Sobre Danny Boyle, tenho que admitir que esse foi um dos seus filmes mais fracos que já vi. Não vi "Sunshine" (e me orgulho disso), nem "Caiu do Céu". Mas se compararmos com o cultuado "Trainspotting" e com o subestimado, mas excelente, "Cova Rasa", esse é um dos filmes mais chatos que Boyle dirigiu, só não perdendo, talvez, para o tedioso "A Praia". A direção de Boyle foi muito comentada entre o público e crítica, mas ela não é nem um pouco revolucionária nem impressionante, e o recurso de flashback, apesar de interessante, não é a coisa mais original do cinema dos últimos anos. A fotografia colorida e ensolarada em muito se assemelha ao já clássico nacional "Cidade de Deus", mas comparar o ganhador de Oscars de Boyle com o excepcional filme de Meirelles é quase uma covardia. O filme brasileiro é bem melhor.
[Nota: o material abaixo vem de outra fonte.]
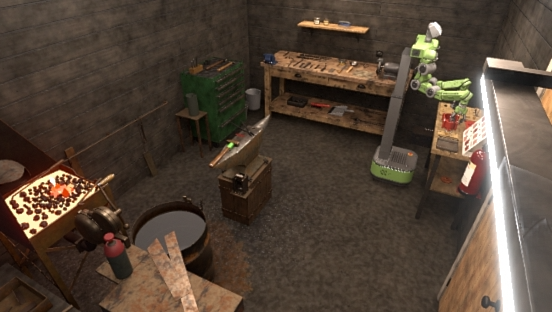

Como último aspecto do filme, comento a cena final, uma espécie de videoclipe feito com os atores nos créditos finais ao som de "Jai Ho", a música tema do filme e vencedora do Oscar. É uma homenagem aos filmes feitos em Bollywood, na Índia, onde a grande maioria dos filmes, sejam roteiros originais, sejam adaptações de filmes estrangeiros (como "Três Solteirões e Um Bebê" e, pasmem, "O Poderoso Chefão"), são musicais, com números de canta e dança dignos de um videoclipe de sucesso. Foi uma grande idéia, a cena foi bem feita e dirigida, a música é dançante e a coreografia é divertida. é interesante também que essa cena não está deslocada do filme, ela funciona muito bem como um número musical que faz parte do filme, até mesmo pela mensagem do filme: a idéia de vitória, da esperança, de que tudo dará certo no final.
Se essa idéia soa meio infantil, ela se adequou muito bem à época em que o filme foi lançado. A crise econômica detonada pelo mercado imobiliário norte-americano criou temor e um sentimento um tanto quanto pessimista. O filme, então, serve como um contra-argumento, onde um herói jovem, descolado, um rapaz comum, vence suas próprias limitações sem pisar em ninguém.
É uma pena que "Quem Quer Ser um Milionário?" não decole. Talvez o que me levou a uma maior decepção foi o hype todo em cima da película antes que eu pudesse assisti-la. Mas, ainda assim, o filme não conseguiu me prender, me envolver por seus próprios méritos. Mas de uma coisa não tenho dúvidas: Jamal Malik é o cara!